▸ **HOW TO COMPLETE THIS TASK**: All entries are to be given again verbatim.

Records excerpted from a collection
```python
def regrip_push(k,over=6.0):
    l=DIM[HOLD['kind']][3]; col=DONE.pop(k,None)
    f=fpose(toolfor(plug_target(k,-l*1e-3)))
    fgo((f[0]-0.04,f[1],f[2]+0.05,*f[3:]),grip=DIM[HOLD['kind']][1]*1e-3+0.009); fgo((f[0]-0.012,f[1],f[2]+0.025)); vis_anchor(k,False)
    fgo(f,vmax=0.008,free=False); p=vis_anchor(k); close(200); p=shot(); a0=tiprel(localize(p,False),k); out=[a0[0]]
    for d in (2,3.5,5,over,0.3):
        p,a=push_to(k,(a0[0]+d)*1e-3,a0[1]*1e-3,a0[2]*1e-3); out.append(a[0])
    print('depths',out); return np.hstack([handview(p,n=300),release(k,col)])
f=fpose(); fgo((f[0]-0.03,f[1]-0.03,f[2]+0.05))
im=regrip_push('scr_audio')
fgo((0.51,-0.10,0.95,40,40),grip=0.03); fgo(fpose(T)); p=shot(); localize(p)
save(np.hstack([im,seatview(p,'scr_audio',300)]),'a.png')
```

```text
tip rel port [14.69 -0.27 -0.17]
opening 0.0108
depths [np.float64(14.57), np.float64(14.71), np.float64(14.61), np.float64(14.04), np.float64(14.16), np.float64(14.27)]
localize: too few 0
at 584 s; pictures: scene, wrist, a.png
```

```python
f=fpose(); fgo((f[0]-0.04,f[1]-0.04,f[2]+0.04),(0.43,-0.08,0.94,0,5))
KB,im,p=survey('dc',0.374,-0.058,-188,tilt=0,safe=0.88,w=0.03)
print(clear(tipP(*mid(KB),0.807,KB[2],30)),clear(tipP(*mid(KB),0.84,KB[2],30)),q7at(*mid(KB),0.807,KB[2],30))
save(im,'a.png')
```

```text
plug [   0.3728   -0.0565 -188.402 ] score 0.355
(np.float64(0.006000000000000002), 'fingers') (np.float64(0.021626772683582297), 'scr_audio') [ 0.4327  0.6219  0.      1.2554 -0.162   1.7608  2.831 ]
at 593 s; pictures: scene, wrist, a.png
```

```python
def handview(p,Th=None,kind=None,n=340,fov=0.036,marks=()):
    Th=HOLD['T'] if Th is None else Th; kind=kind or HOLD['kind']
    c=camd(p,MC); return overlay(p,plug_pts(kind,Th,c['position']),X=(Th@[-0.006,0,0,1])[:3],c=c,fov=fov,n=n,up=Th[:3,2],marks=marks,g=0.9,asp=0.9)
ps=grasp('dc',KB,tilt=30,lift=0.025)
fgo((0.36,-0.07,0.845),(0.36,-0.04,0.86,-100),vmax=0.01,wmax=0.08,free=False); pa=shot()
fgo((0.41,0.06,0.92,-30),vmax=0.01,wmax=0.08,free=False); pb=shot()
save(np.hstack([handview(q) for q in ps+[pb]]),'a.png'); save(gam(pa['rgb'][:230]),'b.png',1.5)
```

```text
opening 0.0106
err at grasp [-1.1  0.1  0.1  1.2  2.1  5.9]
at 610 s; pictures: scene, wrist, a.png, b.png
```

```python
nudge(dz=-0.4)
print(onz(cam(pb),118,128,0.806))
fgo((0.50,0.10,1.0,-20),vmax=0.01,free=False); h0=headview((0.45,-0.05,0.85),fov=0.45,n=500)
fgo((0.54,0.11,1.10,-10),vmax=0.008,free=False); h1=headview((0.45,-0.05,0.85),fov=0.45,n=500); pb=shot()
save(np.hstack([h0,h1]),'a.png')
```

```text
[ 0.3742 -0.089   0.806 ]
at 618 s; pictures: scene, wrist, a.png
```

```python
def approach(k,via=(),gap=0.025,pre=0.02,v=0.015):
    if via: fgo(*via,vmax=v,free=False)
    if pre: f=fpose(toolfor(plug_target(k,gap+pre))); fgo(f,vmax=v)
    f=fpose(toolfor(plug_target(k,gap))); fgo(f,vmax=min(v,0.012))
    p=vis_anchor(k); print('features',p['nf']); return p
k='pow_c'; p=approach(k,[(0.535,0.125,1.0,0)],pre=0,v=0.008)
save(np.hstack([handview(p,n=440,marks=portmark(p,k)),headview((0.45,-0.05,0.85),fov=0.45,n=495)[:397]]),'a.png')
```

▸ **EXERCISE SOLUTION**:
```python
def regrip_push(k,over=6.0):
    l=DIM[HOLD['kind']][3]; col=DONE.pop(k,None)
    f=fpose(toolfor(plug_target(k,-l*1e-3)))
    fgo((f[0]-0.04,f[1],f[2]+0.05,*f[3:]),grip=DIM[HOLD['kind']][1]*1e-3+0.009); fgo((f[0]-0.012,f[1],f[2]+0.025)); vis_anchor(k,False)
    fgo(f,vmax=0.008,free=False); p=vis_anchor(k); close(200); p=shot(); a0=tiprel(localize(p,False),k); out=[a0[0]]
    for d in (2,3.5,5,over,0.3):
        p,a=push_to(k,(a0[0]+d)*1e-3,a0[1]*1e-3,a0[2]*1e-3); out.append(a[0])
    print('depths',out); return np.hstack([handview(p,n=300),release(k,col)])
f=fpose(); fgo((f[0]-0.03,f[1]-0.03,f[2]+0.05))
im=regrip_push('scr_audio')
fgo((0.51,-0.10,0.95,40,40),grip=0.03); fgo(fpose(T)); p=shot(); localize(p)
save(np.hstack([im,seatview(p,'scr_audio',300)]),'a.png')
```

```text
tip rel port [14.69 -0.27 -0.17]
opening 0.0108
depths [np.float64(14.57), np.float64(14.71), np.float64(14.61), np.float64(14.04), np.float64(14.16), np.float64(14.27)]
localize: too few 0
at 584 s; pictures: scene, wrist, a.png
```

```python
f=fpose(); fgo((f[0]-0.04,f[1]-0.04,f[2]+0.04),(0.43,-0.08,0.94,0,5))
KB,im,p=survey('dc',0.374,-0.058,-188,tilt=0,safe=0.88,w=0.03)
print(clear(tipP(*mid(KB),0.807,KB[2],30)),clear(tipP(*mid(KB),0.84,KB[2],30)),q7at(*mid(KB),0.807,KB[2],30))
save(im,'a.png')
```

```text
plug [   0.3728   -0.0565 -188.402 ] score 0.355
(np.float64(0.006000000000000002), 'fingers') (np.float64(0.021626772683582297), 'scr_audio') [ 0.4327  0.6219  0.      1.2554 -0.162   1.7608  2.831 ]
at 593 s; pictures: scene, wrist, a.png
```

```python
def handview(p,Th=None,kind=None,n=340,fov=0.036,marks=()):
    Th=HOLD['T'] if Th is None else Th; kind=kind or HOLD['kind']
    c=camd(p,MC); return overlay(p,plug_pts(kind,Th,c['position']),X=(Th@[-0.006,0,0,1])[:3],c=c,fov=fov,n=n,up=Th[:3,2],marks=marks,g=0.9,asp=0.9)
ps=grasp('dc',KB,tilt=30,lift=0.025)
fgo((0.36,-0.07,0.845),(0.36,-0.04,0.86,-100),vmax=0.01,wmax=0.08,free=False); pa=shot()
fgo((0.41,0.06,0.92,-30),vmax=0.01,wmax=0.08,free=False); pb=shot()
save(np.hstack([handview(q) for q in ps+[pb]]),'a.png'); save(gam(pa['rgb'][:230]),'b.png',1.5)
```

```text
opening 0.0106
err at grasp [-1.1  0.1  0.1  1.2  2.1  5.9]
at 610 s; pictures: scene, wrist, a.png, b.png
```

```python
nudge(dz=-0.4)
print(onz(cam(pb),118,128,0.806))
fgo((0.50,0.10,1.0,-20),vmax=0.01,free=False); h0=headview((0.45,-0.05,0.85),fov=0.45,n=500)
fgo((0.54,0.11,1.10,-10),vmax=0.008,free=False); h1=headview((0.45,-0.05,0.85),fov=0.45,n=500); pb=shot()
save(np.hstack([h0,h1]),'a.png')
```

```text
[ 0.3742 -0.089   0.806 ]
at 618 s; pictures: scene, wrist, a.png
```

```python
def approach(k,via=(),gap=0.025,pre=0.02,v=0.015):
    if via: fgo(*via,vmax=v,free=False)
    if pre: f=fpose(toolfor(plug_target(k,gap+pre))); fgo(f,vmax=v)
    f=fpose(toolfor(plug_target(k,gap))); fgo(f,vmax=min(v,0.012))
    p=vis_anchor(k); print('features',p['nf']); return p
k='pow_c'; p=approach(k,[(0.535,0.125,1.0,0)],pre=0,v=0.008)
save(np.hstack([handview(p,n=440,marks=portmark(p,k)),headview((0.45,-0.05,0.85),fov=0.45,n=495)[:397]]),'a.png')
```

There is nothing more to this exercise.